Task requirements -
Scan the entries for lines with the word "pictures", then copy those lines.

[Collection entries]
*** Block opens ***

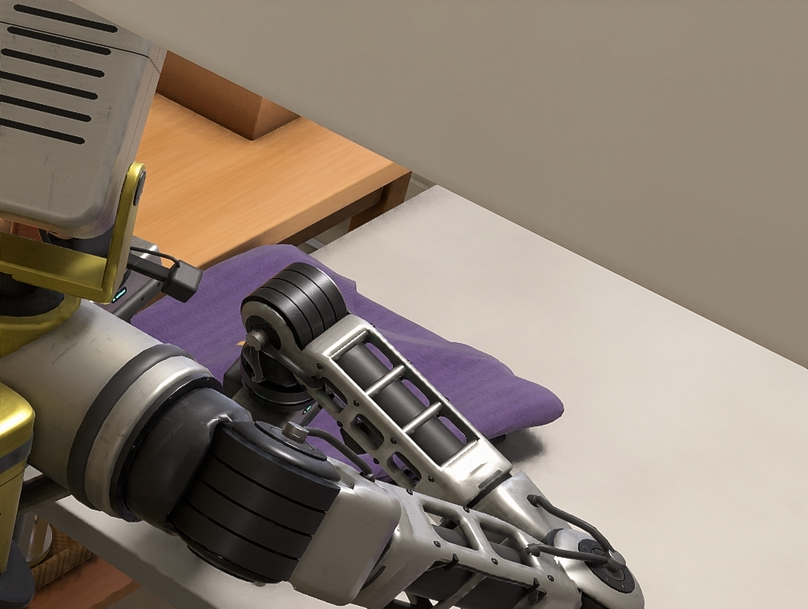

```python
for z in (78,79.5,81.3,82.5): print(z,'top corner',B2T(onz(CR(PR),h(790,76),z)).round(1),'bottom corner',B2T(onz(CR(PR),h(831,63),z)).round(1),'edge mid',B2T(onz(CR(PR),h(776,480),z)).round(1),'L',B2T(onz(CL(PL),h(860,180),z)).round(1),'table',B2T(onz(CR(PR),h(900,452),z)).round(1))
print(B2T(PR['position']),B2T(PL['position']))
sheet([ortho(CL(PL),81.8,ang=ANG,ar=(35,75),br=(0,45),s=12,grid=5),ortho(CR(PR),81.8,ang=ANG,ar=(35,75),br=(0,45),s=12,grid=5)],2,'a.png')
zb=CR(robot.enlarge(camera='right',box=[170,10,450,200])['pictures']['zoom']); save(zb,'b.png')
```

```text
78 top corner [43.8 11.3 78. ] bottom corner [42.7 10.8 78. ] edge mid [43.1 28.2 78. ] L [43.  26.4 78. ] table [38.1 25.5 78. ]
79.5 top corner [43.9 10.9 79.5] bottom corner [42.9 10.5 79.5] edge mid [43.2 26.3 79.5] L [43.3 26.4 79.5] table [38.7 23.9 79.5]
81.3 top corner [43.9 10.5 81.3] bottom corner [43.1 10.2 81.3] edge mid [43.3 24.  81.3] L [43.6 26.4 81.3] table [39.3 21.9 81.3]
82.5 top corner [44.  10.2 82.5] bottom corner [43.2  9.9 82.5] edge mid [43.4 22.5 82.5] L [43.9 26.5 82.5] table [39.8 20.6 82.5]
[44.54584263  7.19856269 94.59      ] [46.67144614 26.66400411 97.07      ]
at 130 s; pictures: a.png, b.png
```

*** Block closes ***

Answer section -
zb=CR(robot.enlarge(camera='right',box=[170,10,450,200])['pictures']['zoom']); save(zb,'b.png')
at 130 s; pictures: a.png, b.png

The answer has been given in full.